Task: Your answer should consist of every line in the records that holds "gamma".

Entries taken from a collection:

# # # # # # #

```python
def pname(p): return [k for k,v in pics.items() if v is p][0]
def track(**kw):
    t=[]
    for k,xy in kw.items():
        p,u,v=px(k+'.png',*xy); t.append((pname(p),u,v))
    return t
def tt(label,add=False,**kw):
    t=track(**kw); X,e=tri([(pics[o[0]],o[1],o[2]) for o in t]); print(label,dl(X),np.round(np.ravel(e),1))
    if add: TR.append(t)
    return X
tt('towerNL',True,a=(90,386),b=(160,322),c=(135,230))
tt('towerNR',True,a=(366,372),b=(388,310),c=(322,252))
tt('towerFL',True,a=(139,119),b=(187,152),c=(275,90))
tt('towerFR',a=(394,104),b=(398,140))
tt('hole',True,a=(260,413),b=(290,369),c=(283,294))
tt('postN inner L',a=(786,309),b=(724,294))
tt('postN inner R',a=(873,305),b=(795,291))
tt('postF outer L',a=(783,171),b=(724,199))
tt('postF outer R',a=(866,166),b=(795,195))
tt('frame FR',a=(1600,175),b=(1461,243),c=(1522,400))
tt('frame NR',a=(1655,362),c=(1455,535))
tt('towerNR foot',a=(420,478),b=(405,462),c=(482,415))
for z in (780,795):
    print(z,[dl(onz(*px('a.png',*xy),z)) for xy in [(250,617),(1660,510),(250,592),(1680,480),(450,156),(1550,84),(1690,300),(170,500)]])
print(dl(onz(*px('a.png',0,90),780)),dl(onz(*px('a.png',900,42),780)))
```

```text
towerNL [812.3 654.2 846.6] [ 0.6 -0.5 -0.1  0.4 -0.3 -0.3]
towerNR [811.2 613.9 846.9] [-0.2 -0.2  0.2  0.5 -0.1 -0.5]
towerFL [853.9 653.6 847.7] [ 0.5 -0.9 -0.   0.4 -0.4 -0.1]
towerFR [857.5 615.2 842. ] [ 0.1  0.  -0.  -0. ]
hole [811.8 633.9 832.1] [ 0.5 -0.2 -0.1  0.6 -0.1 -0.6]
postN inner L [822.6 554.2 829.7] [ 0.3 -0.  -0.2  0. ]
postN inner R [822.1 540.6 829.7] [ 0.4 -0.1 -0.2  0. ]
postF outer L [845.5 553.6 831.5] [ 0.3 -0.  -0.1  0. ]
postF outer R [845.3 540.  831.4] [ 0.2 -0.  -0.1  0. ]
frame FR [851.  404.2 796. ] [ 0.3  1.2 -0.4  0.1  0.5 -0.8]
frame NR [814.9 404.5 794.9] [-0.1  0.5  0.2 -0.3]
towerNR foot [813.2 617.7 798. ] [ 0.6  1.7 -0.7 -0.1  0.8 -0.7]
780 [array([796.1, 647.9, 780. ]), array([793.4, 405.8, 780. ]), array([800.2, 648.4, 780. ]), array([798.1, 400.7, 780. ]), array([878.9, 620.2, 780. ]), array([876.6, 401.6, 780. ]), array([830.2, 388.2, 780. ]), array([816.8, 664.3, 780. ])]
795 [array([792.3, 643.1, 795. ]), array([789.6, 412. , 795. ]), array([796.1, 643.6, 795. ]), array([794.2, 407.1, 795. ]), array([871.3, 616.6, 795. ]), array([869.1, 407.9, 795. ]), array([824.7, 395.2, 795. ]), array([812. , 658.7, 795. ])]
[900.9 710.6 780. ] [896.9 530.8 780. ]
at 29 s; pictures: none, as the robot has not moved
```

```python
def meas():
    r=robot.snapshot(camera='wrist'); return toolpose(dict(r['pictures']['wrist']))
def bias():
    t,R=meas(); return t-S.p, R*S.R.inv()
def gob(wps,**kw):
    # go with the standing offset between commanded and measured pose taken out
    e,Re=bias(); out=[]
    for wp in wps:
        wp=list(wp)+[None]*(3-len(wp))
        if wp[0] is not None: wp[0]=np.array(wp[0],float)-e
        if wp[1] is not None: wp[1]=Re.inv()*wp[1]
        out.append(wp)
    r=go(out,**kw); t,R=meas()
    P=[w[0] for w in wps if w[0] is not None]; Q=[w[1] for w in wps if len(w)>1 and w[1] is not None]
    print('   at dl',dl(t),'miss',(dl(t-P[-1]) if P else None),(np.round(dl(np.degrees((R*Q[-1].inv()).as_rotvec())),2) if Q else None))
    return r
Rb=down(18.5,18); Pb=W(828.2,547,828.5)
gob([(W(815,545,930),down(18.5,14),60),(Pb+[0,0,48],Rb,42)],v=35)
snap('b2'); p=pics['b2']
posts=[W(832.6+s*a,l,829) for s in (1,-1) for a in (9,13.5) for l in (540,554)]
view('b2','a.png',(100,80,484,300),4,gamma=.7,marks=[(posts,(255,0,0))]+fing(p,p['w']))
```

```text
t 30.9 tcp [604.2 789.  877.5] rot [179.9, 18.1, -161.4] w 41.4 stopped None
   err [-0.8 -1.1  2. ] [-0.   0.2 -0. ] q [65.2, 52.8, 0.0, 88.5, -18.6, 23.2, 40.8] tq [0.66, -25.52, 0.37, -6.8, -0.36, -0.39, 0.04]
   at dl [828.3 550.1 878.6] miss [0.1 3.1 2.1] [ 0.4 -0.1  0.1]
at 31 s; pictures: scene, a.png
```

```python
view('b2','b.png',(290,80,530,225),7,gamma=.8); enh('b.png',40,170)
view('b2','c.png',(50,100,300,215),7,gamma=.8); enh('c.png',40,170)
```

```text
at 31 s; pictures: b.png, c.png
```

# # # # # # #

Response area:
view('b2','a.png',(100,80,484,300),4,gamma=.7,marks=[(posts,(255,0,0))]+fing(p,p['w']))
view('b2','b.png',(290,80,530,225),7,gamma=.8); enh('b.png',40,170)
view('b2','c.png',(50,100,300,215),7,gamma=.8); enh('c.png',40,170)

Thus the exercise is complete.